Protests across Iran have been met with a fierce reaction from the country’s government, the scale of which is still unknown due to an internet blackout
Protests across Iran have been met with a fierce reaction from the country’s government, the scale of which is still unknown due to an internet blackout (Getty)

A released detainee from Karaj, using the alias “Mehrdad” for security reasons, said: “I personally saw them fire a final shot at a wounded civilian in the street. He had been shot and was lying there; then they went over and finished him off.”

In Hamedan, families have reported severe beatings of detainees, days-long uncertainty about their fate, and the handover of bodies on the condition that they be buried immediately and without any ceremony. Some families said they were insulted and beaten by security forces while searching for their children’s bodies.

Several released detainees also told Independent Persian that among the arresting forces were people with Arabic accents who spoke Persian with difficulty.
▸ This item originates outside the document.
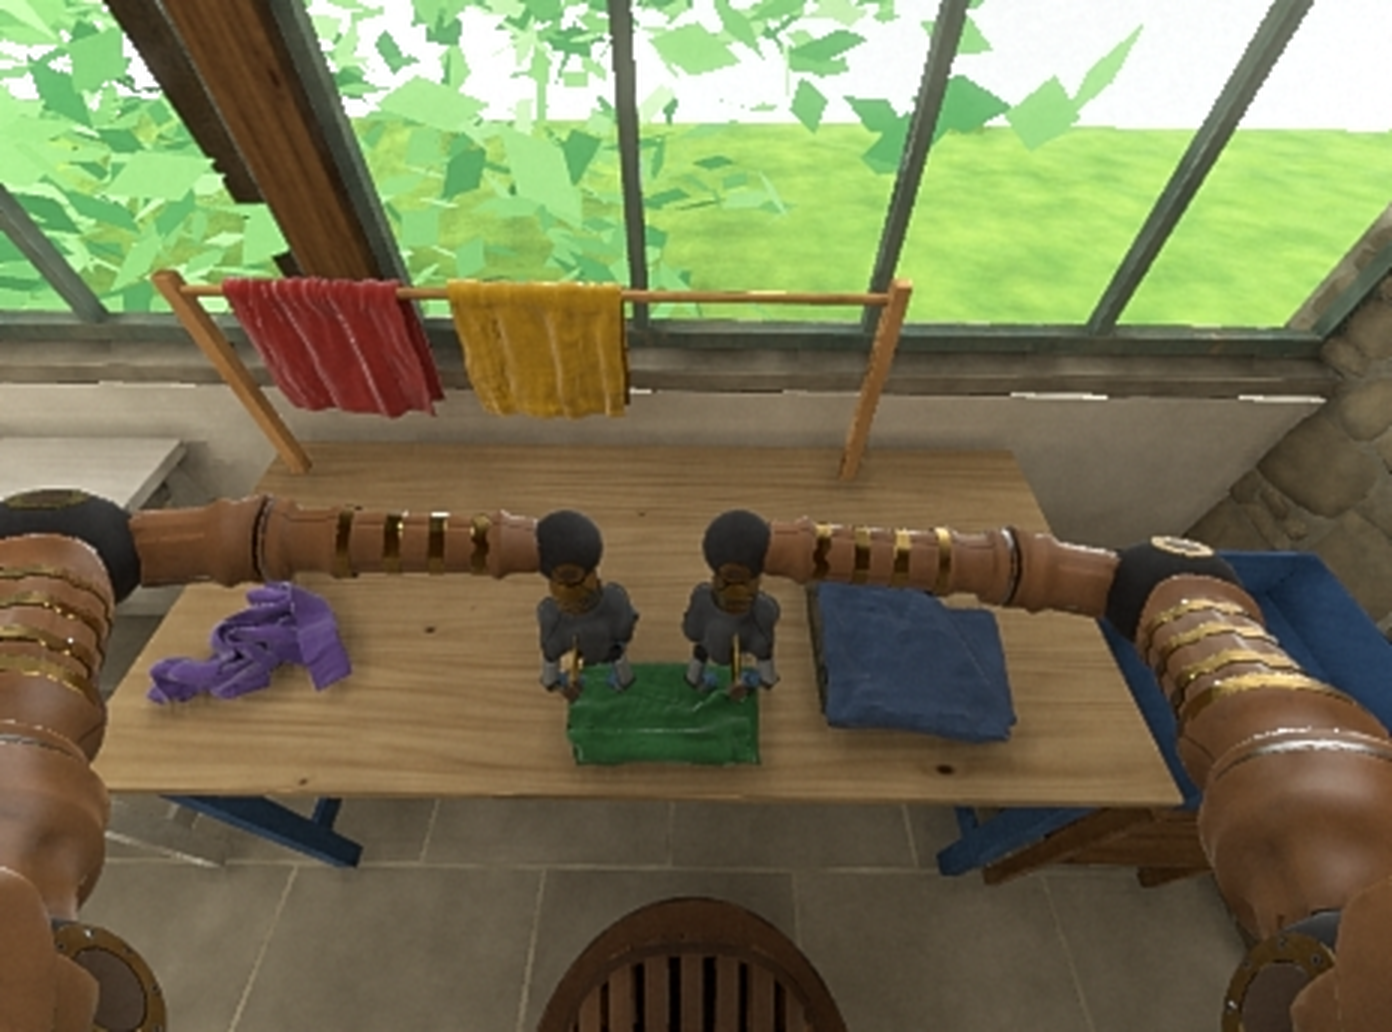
These accounts align with earlier reports of the entry of at least 5,000 fighters affiliated with the Iranian-backed Iraqi paramilitary group, the Popular Mobilisation Forces (Hashd al-Shaabi) into Iran to participate in the repression, arrests and killings of citizens.

In Rasht, one source told Independent Persian: “When families went to look for their children’s lifeless bodies, they were beaten over the head with batons and told: ‘Move it, go find your bastard.’”

An anti-Iranian regime protester in Turkey holds the pre-1979 revolution Iran flag, with the lion and sun emblems, during a demonstration in Yalova, on 16 January
An anti-Iranian regime protester in Turkey holds the pre-1979 revolution Iran flag, with the lion and sun emblems, during a demonstration in Yalova, on 16 January (AFP/Getty)

These patterns are recurring against the backdrop of the Islamic republic’s longstanding record of killing detainees since it seized power in February 1979.

This trajectory began in the prisons and detention centres of the early revolutionary years, continued through the 1980s and 1990s, and became emblematic during the 2009 protests with the deaths of young protesters such as Amir Javadifar, Mohsen Rouholamini, Mohammad Kamrani, Ramin Ghahramani and Ahmad Nejatikar in the Kahrizak detention centre.

The same pattern persisted during the nationwide uprising of 2022, with dozens dying in custody or shortly after release due to the severity of torture, including Javad Rouhi, Arshia Emamgholizadeh, Yalda Aghafazli, Alireza Feli and Pouya Gheysvandi.

Human rights activists warn that, under current conditions – marked by the expansion of extrajudicial arrests, systematic torture and the secret transfer of bodies – the number of detainees who die in custody could be significantly higher than in the past.

In this context, Mai Sato, the UN Special Rapporteur on the situation of human rights in Iran, warned on 21 January that the death toll of Iran’s national revolution might exceed 20,000. Ms Sato said initial estimates pointed to around 5,000 deaths or more, but new reports received from doctors inside the country indicate that the figure could be at least 20,000.